Schumacher, anche in passato, aveva in più occasioni dichiarato che per lui l’avversario è un nemico non soltanto da sconfiggere ma, se possibile, pure da abbattere: lui si vede come un ultimo ostacolo prima della caduta del fortino ed è quindi obbligato a fare in modo che ciò non accada, con tutti i mezzi, leciti o non leciti che possano esistere.
Si sente come “un drago volante, agile e invalicabile, un diavolo rosso con le ali pronto a proteggere il suo sacro tempio ad ogni costo”.
Parole che lasciano poco spazio alla fantasia.
Fatto sta che Patrick Battiston perde i sensi e si risveglia in ospedale con due denti rotti, varie costole incrinate, una commozione cerebrale ed una condizione di coma, seppur in controllo, che induce tutti al feroce odio nei confronti dell’altro, appellato come un criminale insensibile e bestiale.
Come se non bastasse, negli spogliatoi il pipelet accusa Battiston di aver fatto scena e, venuto a conoscenza dei danni riportati dal laterale del Saint-Etienne, si dichiara pronto a ripagarlo con una dentiera d’oro.
As usual, tempo dopo, Schumacher chiederà venia per quel comportamento e quando avrà l’occasione di incontrare Battiston proverà a spiegare il suo punto di vista, invero poco ortodosso.
Nel Mondiale messicano dell’86 i due si rincontreranno anche in campo, per fortuna senza conseguenze, e nuovamente in semifinale: ancora una volta sarà il tedesco a trionfare per poi arrendersi, come quattro anni prima, in finale, stavolta contro l’Argentina di Maradona.

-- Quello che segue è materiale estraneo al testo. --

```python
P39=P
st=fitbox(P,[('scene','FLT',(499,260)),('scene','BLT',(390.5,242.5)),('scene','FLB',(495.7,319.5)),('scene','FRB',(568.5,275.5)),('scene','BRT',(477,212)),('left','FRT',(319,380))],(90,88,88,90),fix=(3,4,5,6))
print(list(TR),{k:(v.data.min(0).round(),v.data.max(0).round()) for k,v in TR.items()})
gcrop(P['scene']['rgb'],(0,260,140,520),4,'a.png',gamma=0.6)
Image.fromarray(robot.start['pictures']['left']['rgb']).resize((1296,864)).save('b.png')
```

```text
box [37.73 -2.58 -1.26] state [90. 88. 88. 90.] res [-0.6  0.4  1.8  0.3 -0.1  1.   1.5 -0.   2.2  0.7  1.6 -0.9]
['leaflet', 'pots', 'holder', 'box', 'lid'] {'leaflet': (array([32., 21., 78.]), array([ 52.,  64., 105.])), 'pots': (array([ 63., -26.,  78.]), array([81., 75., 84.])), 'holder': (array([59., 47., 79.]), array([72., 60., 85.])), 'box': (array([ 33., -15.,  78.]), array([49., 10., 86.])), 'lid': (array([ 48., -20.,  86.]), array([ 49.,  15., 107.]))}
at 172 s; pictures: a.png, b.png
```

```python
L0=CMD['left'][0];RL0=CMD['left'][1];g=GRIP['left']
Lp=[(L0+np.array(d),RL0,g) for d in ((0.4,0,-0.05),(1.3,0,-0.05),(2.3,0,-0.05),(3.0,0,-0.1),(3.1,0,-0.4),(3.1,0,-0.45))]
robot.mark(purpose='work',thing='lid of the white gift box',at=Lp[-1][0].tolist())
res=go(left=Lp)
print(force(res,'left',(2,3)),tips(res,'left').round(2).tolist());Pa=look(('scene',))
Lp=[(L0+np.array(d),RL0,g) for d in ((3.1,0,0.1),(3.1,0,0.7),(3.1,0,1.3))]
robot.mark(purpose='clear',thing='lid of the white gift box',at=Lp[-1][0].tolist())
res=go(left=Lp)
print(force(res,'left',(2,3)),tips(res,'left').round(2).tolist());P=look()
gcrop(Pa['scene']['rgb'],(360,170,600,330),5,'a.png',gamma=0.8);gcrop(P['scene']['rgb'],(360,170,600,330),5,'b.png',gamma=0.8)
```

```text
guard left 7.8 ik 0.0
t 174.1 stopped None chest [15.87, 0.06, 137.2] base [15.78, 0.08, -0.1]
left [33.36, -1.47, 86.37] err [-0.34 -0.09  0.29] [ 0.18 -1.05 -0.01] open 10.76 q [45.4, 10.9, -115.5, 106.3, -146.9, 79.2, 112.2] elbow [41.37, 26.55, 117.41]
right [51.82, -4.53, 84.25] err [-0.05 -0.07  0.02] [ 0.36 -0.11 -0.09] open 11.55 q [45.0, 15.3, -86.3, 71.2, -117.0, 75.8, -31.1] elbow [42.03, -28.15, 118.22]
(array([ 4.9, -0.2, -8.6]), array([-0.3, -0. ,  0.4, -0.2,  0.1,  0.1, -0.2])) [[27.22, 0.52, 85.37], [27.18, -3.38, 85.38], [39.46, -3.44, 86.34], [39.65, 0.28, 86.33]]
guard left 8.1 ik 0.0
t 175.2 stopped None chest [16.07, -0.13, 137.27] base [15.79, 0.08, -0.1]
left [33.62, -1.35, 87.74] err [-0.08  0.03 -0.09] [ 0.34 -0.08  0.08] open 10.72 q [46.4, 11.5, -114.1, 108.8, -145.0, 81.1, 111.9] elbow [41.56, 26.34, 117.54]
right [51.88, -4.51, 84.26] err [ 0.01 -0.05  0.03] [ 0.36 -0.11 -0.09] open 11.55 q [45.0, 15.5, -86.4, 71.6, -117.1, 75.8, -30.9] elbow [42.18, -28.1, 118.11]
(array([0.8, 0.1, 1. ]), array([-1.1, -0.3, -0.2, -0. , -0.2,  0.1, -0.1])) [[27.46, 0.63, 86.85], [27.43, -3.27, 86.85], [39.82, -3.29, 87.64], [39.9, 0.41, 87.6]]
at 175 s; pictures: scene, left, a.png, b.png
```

Al ritorno dalla kermesse intercontinentale iberica Patrick trova un ambiente in subbuglio: il Saint-Étienne vende il suo fuoriclasse Platini alla Juventus e lo sostituisce con Genghini, ingaggiato dal Sochaux.
Altri elementi vengono ceduti per questioni di bilancio e l’ambiente inizia a mostrare crepe importanti.

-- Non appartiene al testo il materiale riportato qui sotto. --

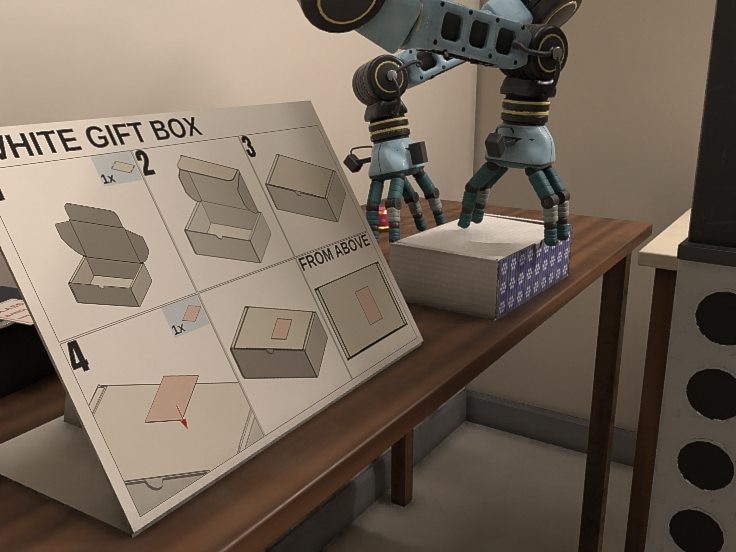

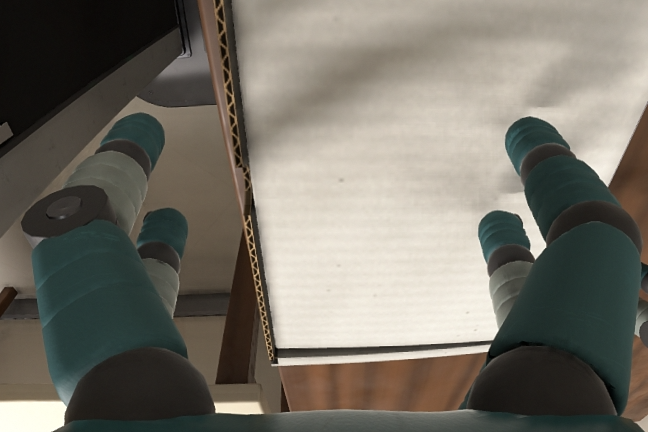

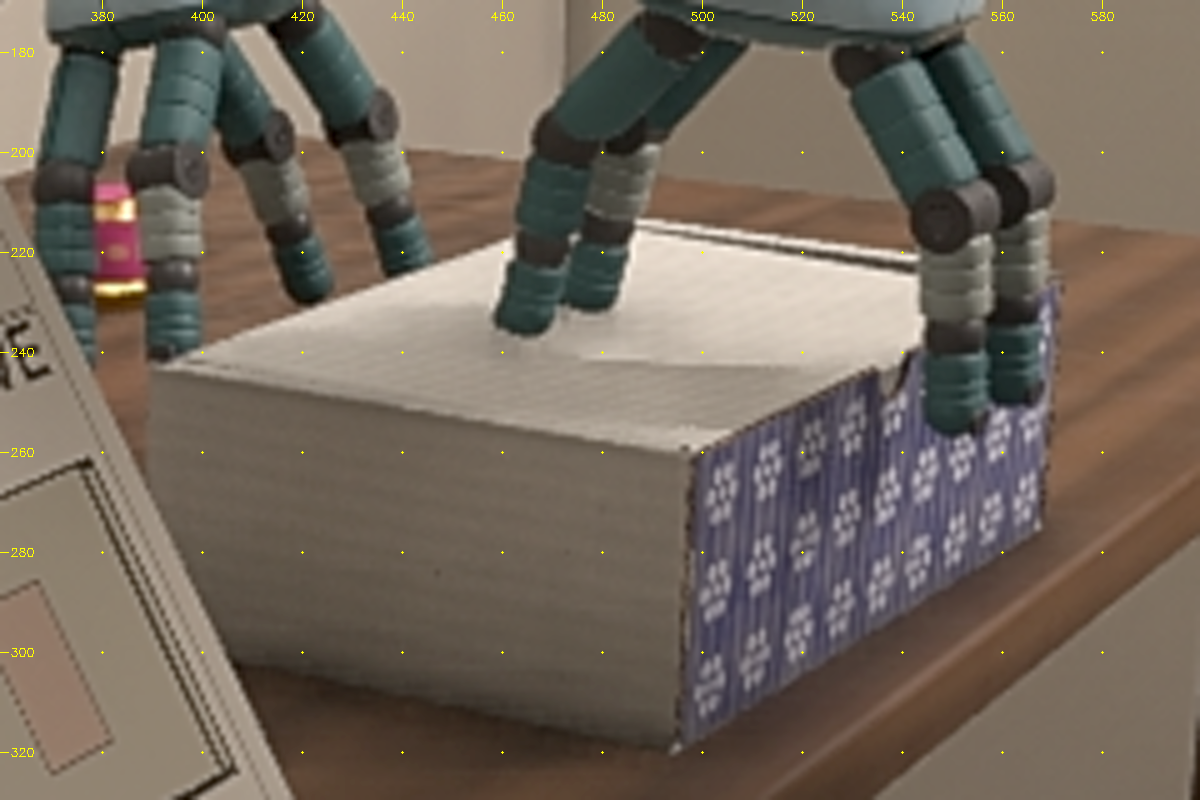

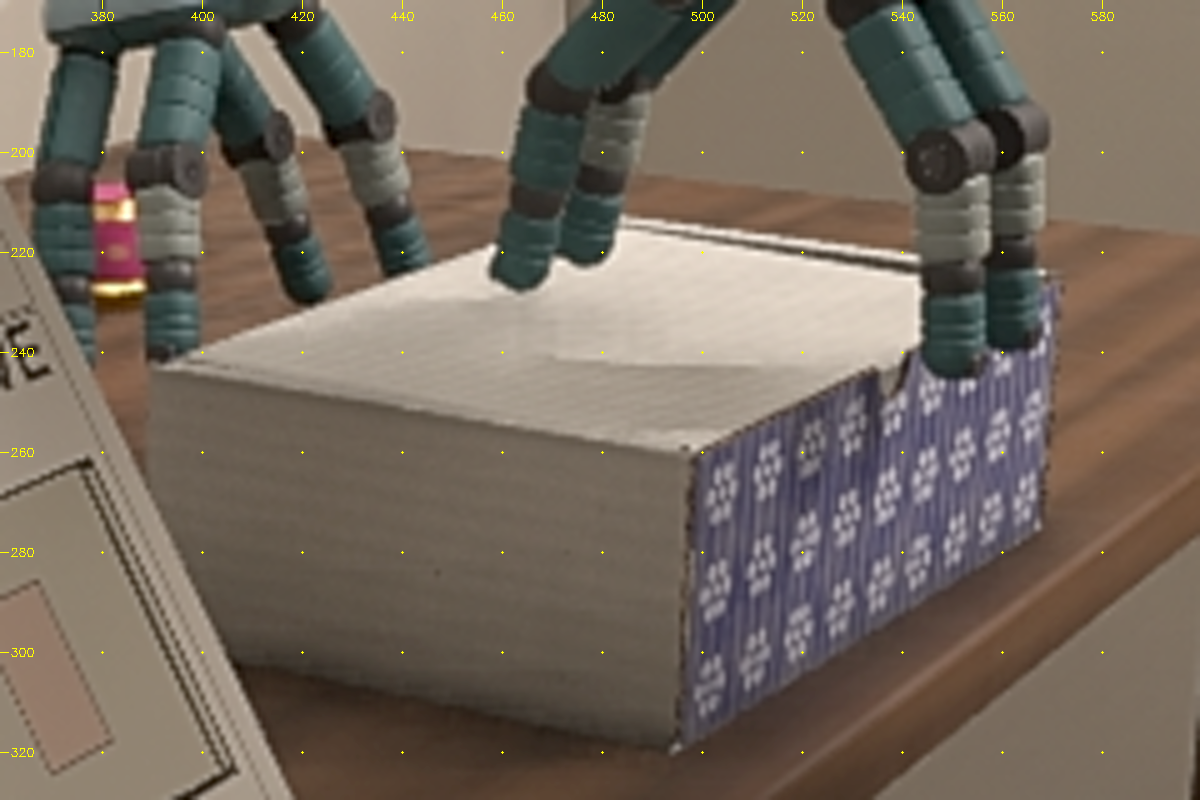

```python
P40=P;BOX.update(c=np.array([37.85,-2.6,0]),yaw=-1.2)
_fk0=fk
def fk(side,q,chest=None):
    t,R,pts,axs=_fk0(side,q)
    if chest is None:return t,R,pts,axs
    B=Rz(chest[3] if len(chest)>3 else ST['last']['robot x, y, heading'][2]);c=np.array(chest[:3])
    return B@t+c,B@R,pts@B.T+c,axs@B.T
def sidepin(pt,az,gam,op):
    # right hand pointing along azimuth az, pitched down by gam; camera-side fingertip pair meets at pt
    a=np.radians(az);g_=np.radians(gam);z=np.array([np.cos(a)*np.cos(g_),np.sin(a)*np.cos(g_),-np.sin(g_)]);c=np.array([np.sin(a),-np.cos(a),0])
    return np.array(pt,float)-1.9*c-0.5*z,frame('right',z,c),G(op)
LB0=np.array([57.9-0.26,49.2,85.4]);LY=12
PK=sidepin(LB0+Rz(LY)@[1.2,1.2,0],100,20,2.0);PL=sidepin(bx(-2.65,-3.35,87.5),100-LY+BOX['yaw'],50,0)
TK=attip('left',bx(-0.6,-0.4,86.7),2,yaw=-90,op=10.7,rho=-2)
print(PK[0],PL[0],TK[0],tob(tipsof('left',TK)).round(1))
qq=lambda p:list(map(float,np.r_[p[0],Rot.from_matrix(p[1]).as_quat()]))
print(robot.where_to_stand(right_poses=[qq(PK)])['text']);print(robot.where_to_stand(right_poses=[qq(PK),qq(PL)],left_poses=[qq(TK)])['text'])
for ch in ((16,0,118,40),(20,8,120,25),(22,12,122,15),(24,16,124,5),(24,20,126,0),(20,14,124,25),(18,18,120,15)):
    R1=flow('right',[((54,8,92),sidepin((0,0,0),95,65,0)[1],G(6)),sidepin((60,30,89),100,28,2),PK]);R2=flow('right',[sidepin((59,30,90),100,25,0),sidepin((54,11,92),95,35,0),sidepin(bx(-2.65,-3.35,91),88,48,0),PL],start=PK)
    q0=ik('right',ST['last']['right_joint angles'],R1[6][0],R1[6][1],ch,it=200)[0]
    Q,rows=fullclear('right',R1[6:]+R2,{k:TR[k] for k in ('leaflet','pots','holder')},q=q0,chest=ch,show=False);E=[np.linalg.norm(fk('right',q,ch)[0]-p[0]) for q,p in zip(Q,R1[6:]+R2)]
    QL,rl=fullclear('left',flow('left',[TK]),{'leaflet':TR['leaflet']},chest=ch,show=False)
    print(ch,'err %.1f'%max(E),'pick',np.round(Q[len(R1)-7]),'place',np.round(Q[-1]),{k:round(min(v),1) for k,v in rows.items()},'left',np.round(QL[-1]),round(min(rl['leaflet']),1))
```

Ne consegue che la stagione finisce per essere disastrosa, con l’esonero dello storico tecnico Herbin e la squadra che termina pochi punti più su della quota salvezza.

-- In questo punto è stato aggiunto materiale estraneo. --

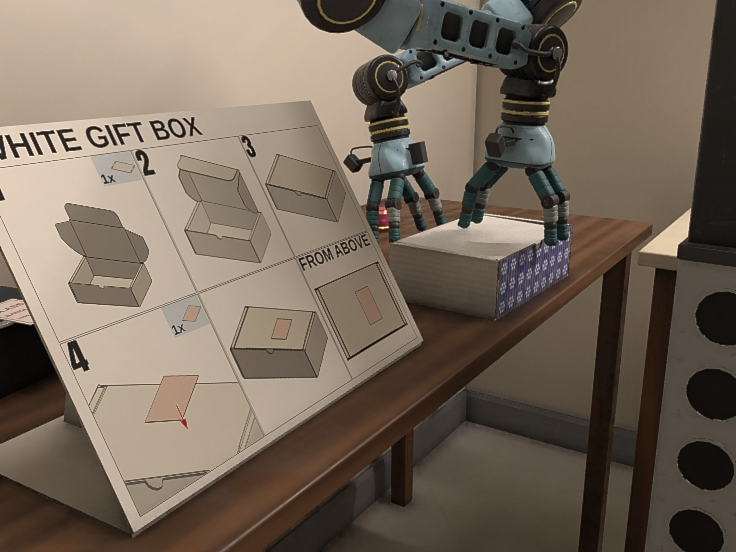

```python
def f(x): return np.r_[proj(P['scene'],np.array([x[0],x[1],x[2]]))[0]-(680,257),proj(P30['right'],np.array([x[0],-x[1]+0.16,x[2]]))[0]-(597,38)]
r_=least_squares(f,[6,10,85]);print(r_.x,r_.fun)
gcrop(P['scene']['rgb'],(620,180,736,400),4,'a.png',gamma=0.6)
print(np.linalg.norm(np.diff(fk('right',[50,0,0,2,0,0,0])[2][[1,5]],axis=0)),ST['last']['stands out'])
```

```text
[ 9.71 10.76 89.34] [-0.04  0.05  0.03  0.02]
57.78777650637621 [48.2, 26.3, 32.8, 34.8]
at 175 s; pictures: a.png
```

Battiston, da leader, tiene su la baracca.
Ma il suo ingaggio è ritenuto fuori dai parametri attuali e così gli tocca cambiare aria.
Il Saint-Étienne retrocederà dopo un paio di anni, certificando una crisi che attanaglierà i verdi per diverso tempo.
Per Patrick Battiston arriva una proposta irrinunciabile: infatti ad accaparrarsi i suoi servigi è il Bordeaux, vice-campione di Francia, che col vulcanico presidente Bez e col bravo tecnico Jacquet -che nel 1998 porterà la Nazionale Francese sul tetto del mondo- si avvia ad aprire un ciclo di grandi vittorie.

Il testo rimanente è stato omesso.